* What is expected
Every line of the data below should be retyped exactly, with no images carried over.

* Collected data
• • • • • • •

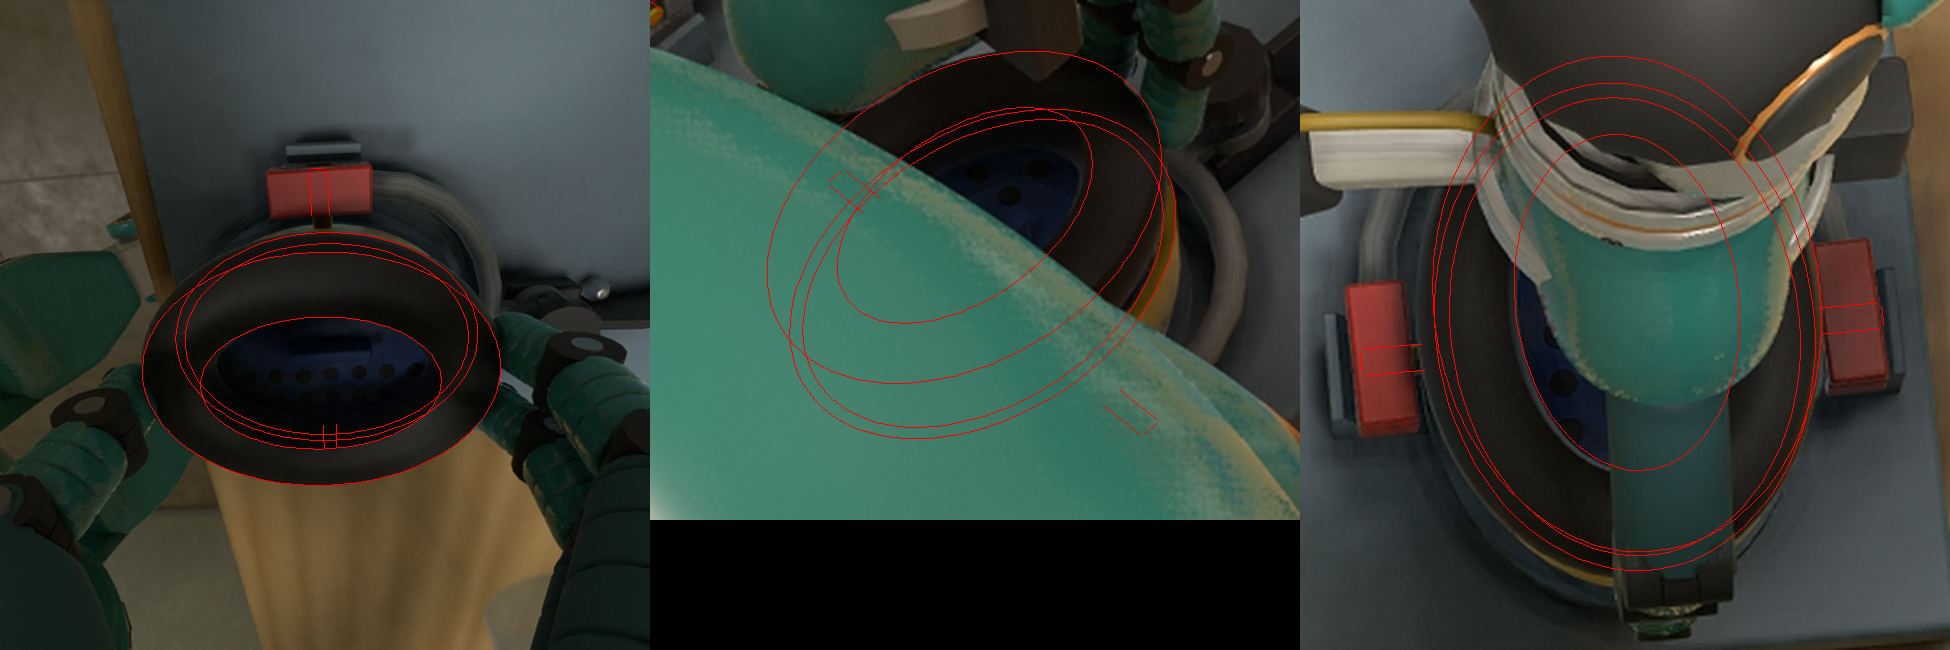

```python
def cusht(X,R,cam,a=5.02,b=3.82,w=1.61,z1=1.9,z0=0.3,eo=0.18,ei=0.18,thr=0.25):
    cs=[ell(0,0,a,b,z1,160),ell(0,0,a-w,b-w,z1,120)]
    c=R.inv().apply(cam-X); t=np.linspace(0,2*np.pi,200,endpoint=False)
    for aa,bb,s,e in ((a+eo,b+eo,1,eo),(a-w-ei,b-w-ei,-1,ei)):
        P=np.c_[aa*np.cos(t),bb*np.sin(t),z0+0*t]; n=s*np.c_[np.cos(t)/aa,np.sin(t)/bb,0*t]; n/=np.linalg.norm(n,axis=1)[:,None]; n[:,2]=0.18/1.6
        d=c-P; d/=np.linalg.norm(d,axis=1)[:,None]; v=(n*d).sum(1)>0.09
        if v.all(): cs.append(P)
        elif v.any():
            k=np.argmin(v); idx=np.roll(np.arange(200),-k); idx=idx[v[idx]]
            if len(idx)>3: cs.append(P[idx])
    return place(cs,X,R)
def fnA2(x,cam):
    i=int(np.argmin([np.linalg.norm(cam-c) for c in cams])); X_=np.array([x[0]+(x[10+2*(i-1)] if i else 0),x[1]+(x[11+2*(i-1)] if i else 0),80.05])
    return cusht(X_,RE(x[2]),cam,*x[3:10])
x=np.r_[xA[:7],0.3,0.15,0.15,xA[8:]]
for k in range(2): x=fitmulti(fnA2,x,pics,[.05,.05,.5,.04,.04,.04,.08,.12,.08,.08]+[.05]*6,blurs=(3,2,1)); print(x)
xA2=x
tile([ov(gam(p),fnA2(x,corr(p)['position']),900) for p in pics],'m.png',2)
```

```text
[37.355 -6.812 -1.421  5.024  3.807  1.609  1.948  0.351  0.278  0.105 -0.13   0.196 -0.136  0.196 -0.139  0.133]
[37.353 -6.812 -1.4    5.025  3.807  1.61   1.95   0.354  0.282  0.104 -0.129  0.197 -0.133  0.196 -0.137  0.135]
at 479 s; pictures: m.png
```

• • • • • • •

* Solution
```python
def cusht(X,R,cam,a=5.02,b=3.82,w=1.61,z1=1.9,z0=0.3,eo=0.18,ei=0.18,thr=0.25):
    cs=[ell(0,0,a,b,z1,160),ell(0,0,a-w,b-w,z1,120)]
    c=R.inv().apply(cam-X); t=np.linspace(0,2*np.pi,200,endpoint=False)
    for aa,bb,s,e in ((a+eo,b+eo,1,eo),(a-w-ei,b-w-ei,-1,ei)):
        P=np.c_[aa*np.cos(t),bb*np.sin(t),z0+0*t]; n=s*np.c_[np.cos(t)/aa,np.sin(t)/bb,0*t]; n/=np.linalg.norm(n,axis=1)[:,None]; n[:,2]=0.18/1.6
        d=c-P; d/=np.linalg.norm(d,axis=1)[:,None]; v=(n*d).sum(1)>0.09
        if v.all(): cs.append(P)
        elif v.any():
            k=np.argmin(v); idx=np.roll(np.arange(200),-k); idx=idx[v[idx]]
            if len(idx)>3: cs.append(P[idx])
    return place(cs,X,R)
def fnA2(x,cam):
    i=int(np.argmin([np.linalg.norm(cam-c) for c in cams])); X_=np.array([x[0]+(x[10+2*(i-1)] if i else 0),x[1]+(x[11+2*(i-1)] if i else 0),80.05])
    return cusht(X_,RE(x[2]),cam,*x[3:10])
x=np.r_[xA[:7],0.3,0.15,0.15,xA[8:]]
for k in range(2): x=fitmulti(fnA2,x,pics,[.05,.05,.5,.04,.04,.04,.08,.12,.08,.08]+[.05]*6,blurs=(3,2,1)); print(x)
xA2=x
tile([ov(gam(p),fnA2(x,corr(p)['position']),900) for p in pics],'m.png',2)
```

```text
[37.355 -6.812 -1.421  5.024  3.807  1.609  1.948  0.351  0.278  0.105 -0.13   0.196 -0.136  0.196 -0.139  0.133]
[37.353 -6.812 -1.4    5.025  3.807  1.61   1.95   0.354  0.282  0.104 -0.129  0.197 -0.133  0.196 -0.137  0.135]
at 479 s; pictures: m.png
```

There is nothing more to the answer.